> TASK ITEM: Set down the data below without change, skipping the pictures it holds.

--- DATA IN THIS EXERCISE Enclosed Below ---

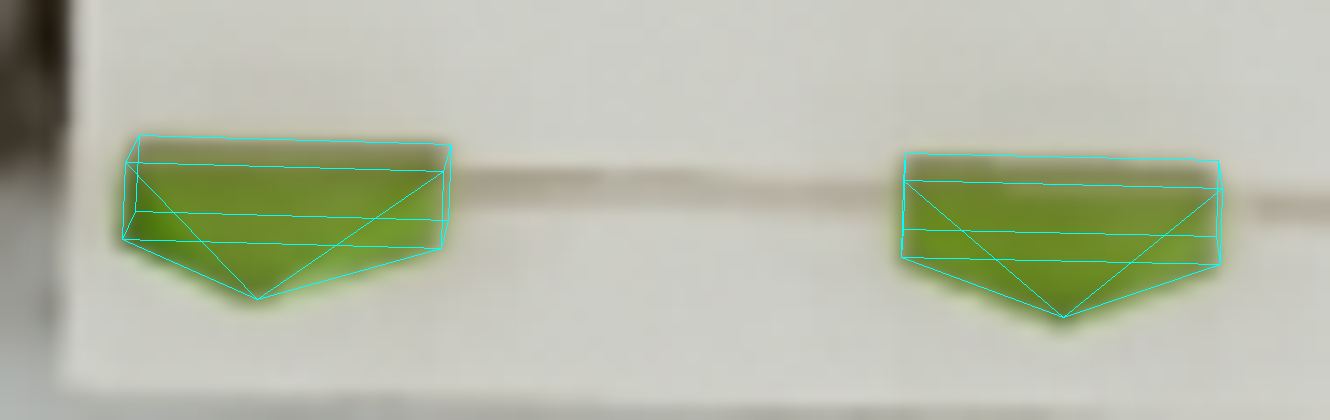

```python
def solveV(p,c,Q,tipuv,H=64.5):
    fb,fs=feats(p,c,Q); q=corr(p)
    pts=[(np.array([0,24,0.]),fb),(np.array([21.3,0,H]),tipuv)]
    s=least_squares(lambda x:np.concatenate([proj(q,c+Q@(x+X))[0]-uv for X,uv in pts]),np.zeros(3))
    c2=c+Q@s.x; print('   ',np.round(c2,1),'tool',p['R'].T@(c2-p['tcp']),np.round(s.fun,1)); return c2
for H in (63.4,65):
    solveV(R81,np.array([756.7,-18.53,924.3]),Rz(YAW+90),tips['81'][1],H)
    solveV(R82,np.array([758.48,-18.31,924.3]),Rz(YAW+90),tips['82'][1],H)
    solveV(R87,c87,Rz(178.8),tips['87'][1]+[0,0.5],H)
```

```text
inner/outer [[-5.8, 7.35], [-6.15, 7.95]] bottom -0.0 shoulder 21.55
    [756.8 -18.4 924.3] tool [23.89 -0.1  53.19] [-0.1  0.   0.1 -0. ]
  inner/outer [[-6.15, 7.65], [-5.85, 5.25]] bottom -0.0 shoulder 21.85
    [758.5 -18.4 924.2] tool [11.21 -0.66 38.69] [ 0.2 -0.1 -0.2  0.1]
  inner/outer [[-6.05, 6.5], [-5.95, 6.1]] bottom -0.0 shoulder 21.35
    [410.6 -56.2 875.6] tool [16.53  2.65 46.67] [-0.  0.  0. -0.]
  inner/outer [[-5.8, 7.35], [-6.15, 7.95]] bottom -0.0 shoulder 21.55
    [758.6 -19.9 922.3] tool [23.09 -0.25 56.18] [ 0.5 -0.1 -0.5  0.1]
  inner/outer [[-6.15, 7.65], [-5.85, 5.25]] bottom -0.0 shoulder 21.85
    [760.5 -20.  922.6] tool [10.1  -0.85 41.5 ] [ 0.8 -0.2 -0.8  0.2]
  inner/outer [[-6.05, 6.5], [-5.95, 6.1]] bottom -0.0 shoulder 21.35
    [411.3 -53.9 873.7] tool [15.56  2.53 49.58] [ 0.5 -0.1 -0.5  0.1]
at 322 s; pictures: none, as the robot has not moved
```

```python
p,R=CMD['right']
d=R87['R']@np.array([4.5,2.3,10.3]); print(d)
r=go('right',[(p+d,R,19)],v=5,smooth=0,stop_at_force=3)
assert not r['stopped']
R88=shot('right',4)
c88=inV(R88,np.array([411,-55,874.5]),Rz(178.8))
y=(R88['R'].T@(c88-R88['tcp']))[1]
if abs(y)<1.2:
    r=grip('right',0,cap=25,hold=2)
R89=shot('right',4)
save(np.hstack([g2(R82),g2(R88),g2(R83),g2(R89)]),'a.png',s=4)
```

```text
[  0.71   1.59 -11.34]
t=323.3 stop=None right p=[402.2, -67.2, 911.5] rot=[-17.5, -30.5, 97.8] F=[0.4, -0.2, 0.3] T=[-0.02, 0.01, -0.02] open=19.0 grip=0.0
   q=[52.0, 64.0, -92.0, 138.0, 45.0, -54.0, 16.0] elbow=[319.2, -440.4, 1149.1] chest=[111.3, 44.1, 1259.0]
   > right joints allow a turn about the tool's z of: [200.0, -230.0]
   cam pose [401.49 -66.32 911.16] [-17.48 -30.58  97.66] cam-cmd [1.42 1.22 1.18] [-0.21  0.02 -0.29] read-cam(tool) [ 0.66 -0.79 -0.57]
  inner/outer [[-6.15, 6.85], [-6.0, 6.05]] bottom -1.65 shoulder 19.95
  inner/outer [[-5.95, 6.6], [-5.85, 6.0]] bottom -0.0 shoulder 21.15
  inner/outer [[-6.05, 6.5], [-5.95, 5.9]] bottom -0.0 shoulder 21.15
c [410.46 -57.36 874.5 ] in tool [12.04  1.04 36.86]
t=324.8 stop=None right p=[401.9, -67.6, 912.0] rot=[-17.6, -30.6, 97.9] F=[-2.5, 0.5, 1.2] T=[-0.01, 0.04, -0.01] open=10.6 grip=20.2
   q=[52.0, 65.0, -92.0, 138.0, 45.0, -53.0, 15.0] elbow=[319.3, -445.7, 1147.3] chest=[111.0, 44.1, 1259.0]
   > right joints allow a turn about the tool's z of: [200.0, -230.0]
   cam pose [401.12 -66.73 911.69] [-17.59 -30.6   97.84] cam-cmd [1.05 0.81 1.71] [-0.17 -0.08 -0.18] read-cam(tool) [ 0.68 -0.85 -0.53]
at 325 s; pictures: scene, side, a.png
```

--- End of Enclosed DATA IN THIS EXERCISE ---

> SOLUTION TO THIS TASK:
```python
def solveV(p,c,Q,tipuv,H=64.5):
    fb,fs=feats(p,c,Q); q=corr(p)
    pts=[(np.array([0,24,0.]),fb),(np.array([21.3,0,H]),tipuv)]
    s=least_squares(lambda x:np.concatenate([proj(q,c+Q@(x+X))[0]-uv for X,uv in pts]),np.zeros(3))
    c2=c+Q@s.x; print('   ',np.round(c2,1),'tool',p['R'].T@(c2-p['tcp']),np.round(s.fun,1)); return c2
for H in (63.4,65):
    solveV(R81,np.array([756.7,-18.53,924.3]),Rz(YAW+90),tips['81'][1],H)
    solveV(R82,np.array([758.48,-18.31,924.3]),Rz(YAW+90),tips['82'][1],H)
    solveV(R87,c87,Rz(178.8),tips['87'][1]+[0,0.5],H)
```

```text
inner/outer [[-5.8, 7.35], [-6.15, 7.95]] bottom -0.0 shoulder 21.55
    [756.8 -18.4 924.3] tool [23.89 -0.1  53.19] [-0.1  0.   0.1 -0. ]
  inner/outer [[-6.15, 7.65], [-5.85, 5.25]] bottom -0.0 shoulder 21.85
    [758.5 -18.4 924.2] tool [11.21 -0.66 38.69] [ 0.2 -0.1 -0.2  0.1]
  inner/outer [[-6.05, 6.5], [-5.95, 6.1]] bottom -0.0 shoulder 21.35
    [410.6 -56.2 875.6] tool [16.53  2.65 46.67] [-0.  0.  0. -0.]
  inner/outer [[-5.8, 7.35], [-6.15, 7.95]] bottom -0.0 shoulder 21.55
    [758.6 -19.9 922.3] tool [23.09 -0.25 56.18] [ 0.5 -0.1 -0.5  0.1]
  inner/outer [[-6.15, 7.65], [-5.85, 5.25]] bottom -0.0 shoulder 21.85
    [760.5 -20.  922.6] tool [10.1  -0.85 41.5 ] [ 0.8 -0.2 -0.8  0.2]
  inner/outer [[-6.05, 6.5], [-5.95, 6.1]] bottom -0.0 shoulder 21.35
    [411.3 -53.9 873.7] tool [15.56  2.53 49.58] [ 0.5 -0.1 -0.5  0.1]
at 322 s; pictures: none, as the robot has not moved
```

```python
p,R=CMD['right']
d=R87['R']@np.array([4.5,2.3,10.3]); print(d)
r=go('right',[(p+d,R,19)],v=5,smooth=0,stop_at_force=3)
assert not r['stopped']
R88=shot('right',4)
c88=inV(R88,np.array([411,-55,874.5]),Rz(178.8))
y=(R88['R'].T@(c88-R88['tcp']))[1]
if abs(y)<1.2:
    r=grip('right',0,cap=25,hold=2)
R89=shot('right',4)
save(np.hstack([g2(R82),g2(R88),g2(R83),g2(R89)]),'a.png',s=4)
```

```text
[  0.71   1.59 -11.34]
t=323.3 stop=None right p=[402.2, -67.2, 911.5] rot=[-17.5, -30.5, 97.8] F=[0.4, -0.2, 0.3] T=[-0.02, 0.01, -0.02] open=19.0 grip=0.0
   q=[52.0, 64.0, -92.0, 138.0, 45.0, -54.0, 16.0] elbow=[319.2, -440.4, 1149.1] chest=[111.3, 44.1, 1259.0]
   > right joints allow a turn about the tool's z of: [200.0, -230.0]
   cam pose [401.49 -66.32 911.16] [-17.48 -30.58  97.66] cam-cmd [1.42 1.22 1.18] [-0.21  0.02 -0.29] read-cam(tool) [ 0.66 -0.79 -0.57]
  inner/outer [[-6.15, 6.85], [-6.0, 6.05]] bottom -1.65 shoulder 19.95
  inner/outer [[-5.95, 6.6], [-5.85, 6.0]] bottom -0.0 shoulder 21.15
  inner/outer [[-6.05, 6.5], [-5.95, 5.9]] bottom -0.0 shoulder 21.15
c [410.46 -57.36 874.5 ] in tool [12.04  1.04 36.86]
t=324.8 stop=None right p=[401.9, -67.6, 912.0] rot=[-17.6, -30.6, 97.9] F=[-2.5, 0.5, 1.2] T=[-0.01, 0.04, -0.01] open=10.6 grip=20.2
   q=[52.0, 65.0, -92.0, 138.0, 45.0, -53.0, 15.0] elbow=[319.3, -445.7, 1147.3] chest=[111.0, 44.1, 1259.0]
   > right joints allow a turn about the tool's z of: [200.0, -230.0]
   cam pose [401.12 -66.73 911.69] [-17.59 -30.6   97.84] cam-cmd [1.05 0.81 1.71] [-0.17 -0.08 -0.18] read-cam(tool) [ 0.68 -0.85 -0.53]
at 325 s; pictures: scene, side, a.png
```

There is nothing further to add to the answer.